A decade ago, Chinese overseas investment was primarily focused on securing supplies of natural resources in places such as Africa and Latin America, and was driven by state-owned energy and mining companies.

Now the huge surge of outbound investment is increasingly targeting brands and technology that China lacks in its home market, with private as well as state companies ponying up cash. China's outbound investment is expected to exceed incoming foreign investment, which totalled about $128bn in 2014, for the first time this year.

"The interest stems from a clear strategic objective of China, and that is to become a power not only in copying and doing what others do - but more cheaply - but in coming on to the list of investors itself," says Oded Eran, who runs the China forum at Tel Aviv's Institute of National Security Studies.

China's Bright Food recently won official approval from its own government to buy control of Tnuva, Israel's biggest dairy company, from the private equity firm Apax Partners in a deal that values the target at $2bn.

The Chinese are eating more cheese than ever before. However, the company has said it was investing in Tnuva because "Israel is well known for its agriculture and the quality of its agricultural management".

The deal was the biggest Chinese buyout of an Israeli company since 2011, when China National Chemical Corporation bought Adama, the pesticides and crop protection company then known as Makhteshim Agan, for $2.4bn.

Chinese money has arrived in Israel only recently, and so far it has run into relatively little political backlash, even on critical infrastructure projects such as the new 3.3bn shekel port being built in the Mediterranean city of Ashdod, by contractor China Harbor.

The Chinese experience in Israel stands in contrast with the US, where the officials blocked a Chinese investment in wind farms in 2012 and more recently raised concerns that the Chinese government is linked to hacking attacks on US defence contractors.

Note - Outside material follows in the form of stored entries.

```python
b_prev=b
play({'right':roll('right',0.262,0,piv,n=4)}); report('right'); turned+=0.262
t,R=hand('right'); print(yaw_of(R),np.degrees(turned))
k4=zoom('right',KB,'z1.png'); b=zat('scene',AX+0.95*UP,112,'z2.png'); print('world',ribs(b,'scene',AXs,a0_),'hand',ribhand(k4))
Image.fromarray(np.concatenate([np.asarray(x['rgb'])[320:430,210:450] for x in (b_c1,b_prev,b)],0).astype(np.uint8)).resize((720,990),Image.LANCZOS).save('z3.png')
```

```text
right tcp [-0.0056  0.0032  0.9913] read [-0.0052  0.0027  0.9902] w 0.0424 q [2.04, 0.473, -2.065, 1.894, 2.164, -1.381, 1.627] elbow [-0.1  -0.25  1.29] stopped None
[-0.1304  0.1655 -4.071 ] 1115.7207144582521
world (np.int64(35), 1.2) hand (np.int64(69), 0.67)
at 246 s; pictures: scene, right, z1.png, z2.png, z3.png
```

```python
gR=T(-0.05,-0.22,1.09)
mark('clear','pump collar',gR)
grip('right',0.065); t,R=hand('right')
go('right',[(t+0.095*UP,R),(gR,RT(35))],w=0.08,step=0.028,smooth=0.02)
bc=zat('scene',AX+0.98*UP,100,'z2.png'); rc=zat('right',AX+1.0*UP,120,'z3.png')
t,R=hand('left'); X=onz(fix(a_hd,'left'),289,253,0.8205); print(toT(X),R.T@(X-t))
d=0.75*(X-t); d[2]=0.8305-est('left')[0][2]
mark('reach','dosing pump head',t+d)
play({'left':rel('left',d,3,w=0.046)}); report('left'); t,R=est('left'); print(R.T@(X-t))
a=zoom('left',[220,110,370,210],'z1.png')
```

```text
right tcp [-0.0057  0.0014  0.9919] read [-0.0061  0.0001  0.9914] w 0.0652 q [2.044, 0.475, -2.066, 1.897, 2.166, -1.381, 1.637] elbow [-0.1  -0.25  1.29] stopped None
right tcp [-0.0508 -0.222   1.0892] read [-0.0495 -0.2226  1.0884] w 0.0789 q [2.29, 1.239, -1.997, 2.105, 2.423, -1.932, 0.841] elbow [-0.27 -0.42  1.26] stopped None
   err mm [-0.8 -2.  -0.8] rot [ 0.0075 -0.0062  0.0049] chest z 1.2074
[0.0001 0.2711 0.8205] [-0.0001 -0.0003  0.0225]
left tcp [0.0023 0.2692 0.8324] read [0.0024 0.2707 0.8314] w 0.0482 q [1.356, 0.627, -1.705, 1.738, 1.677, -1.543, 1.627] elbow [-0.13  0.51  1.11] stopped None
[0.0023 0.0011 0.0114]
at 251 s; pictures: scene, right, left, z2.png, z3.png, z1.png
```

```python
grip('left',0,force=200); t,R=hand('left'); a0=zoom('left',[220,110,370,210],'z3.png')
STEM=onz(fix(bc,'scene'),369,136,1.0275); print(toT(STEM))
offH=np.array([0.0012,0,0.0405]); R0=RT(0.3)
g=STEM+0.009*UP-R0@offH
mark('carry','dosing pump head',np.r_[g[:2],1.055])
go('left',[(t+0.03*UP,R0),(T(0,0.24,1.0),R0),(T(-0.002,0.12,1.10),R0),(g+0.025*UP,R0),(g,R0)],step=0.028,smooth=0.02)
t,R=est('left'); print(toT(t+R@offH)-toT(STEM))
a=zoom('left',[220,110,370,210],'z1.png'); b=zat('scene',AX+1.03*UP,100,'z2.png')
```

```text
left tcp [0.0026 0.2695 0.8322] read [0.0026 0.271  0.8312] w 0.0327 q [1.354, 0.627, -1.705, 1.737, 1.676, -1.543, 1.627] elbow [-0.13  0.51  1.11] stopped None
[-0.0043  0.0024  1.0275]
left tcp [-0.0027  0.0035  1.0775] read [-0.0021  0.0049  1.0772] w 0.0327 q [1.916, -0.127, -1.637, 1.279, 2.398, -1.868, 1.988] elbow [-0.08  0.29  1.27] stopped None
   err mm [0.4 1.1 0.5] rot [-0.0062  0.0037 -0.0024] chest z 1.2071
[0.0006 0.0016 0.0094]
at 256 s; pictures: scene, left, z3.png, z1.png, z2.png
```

In fact, Benjamin Netanyahu - who is set to take the helm of a new government in a few days - has been actively pursuing a policy of pivoting trade relations away from Europe, still Israel's biggest commercial partner by far, and toward emerging markets.

The goal is both pragmatic, as Israel does relatively little trade with the Brics, and political. some European countries have been sharply critical of what they see as Israeli intransigence in the unresolved conflict with the Palestinians, and Israeli officials fear political repercussions.

"Sometimes you say 'the state of Israel' in other regions of the world, and there are other things that come up in their minds," says Ophir Gore, Israel's trade attache in Beijing. "When you say 'Israel' in China they think innovation, they think high technology - so in that aspect, my job here is pretty easy."

Israel's trade turnover with China reached $11bn last year, about double the amount recorded in 2010. However, China still accounts for less than 10 per cent of overall Israeli trade compared, while a third goes to Europe, and a quarter to North America

Israel's economy ministry says that, in addition to the big deals like Agana and Tnuva, Chinese investment is going into smaller companies, notably in technology, agrotechnology and water management.

Baidu, China's largest search engine, has put $3m into Pixellot, an Israeli video capture start-up, and it provided funds to Carmel Ventures, an Israeli venture capital firm, last year.

In November Shouguang, on China's coastal plain, launched a "Water City" project meant to showcase Israeli innovations for water reuse and desalination. The first contracts are expected to be signed by the end of this year, and should be operational by 2017.

China, with its billion-plus population, can in turn serve Israel as both consumer market and commercial partner. "We are great inventors and brilliant at developing things," says Todd Dollinger of Trendlines, a technology investment company that organised Agrivest. But our production capabilities are nowhere near the ability of China, and we are very far from major markets - we are effectively an island, and we do best when we partner."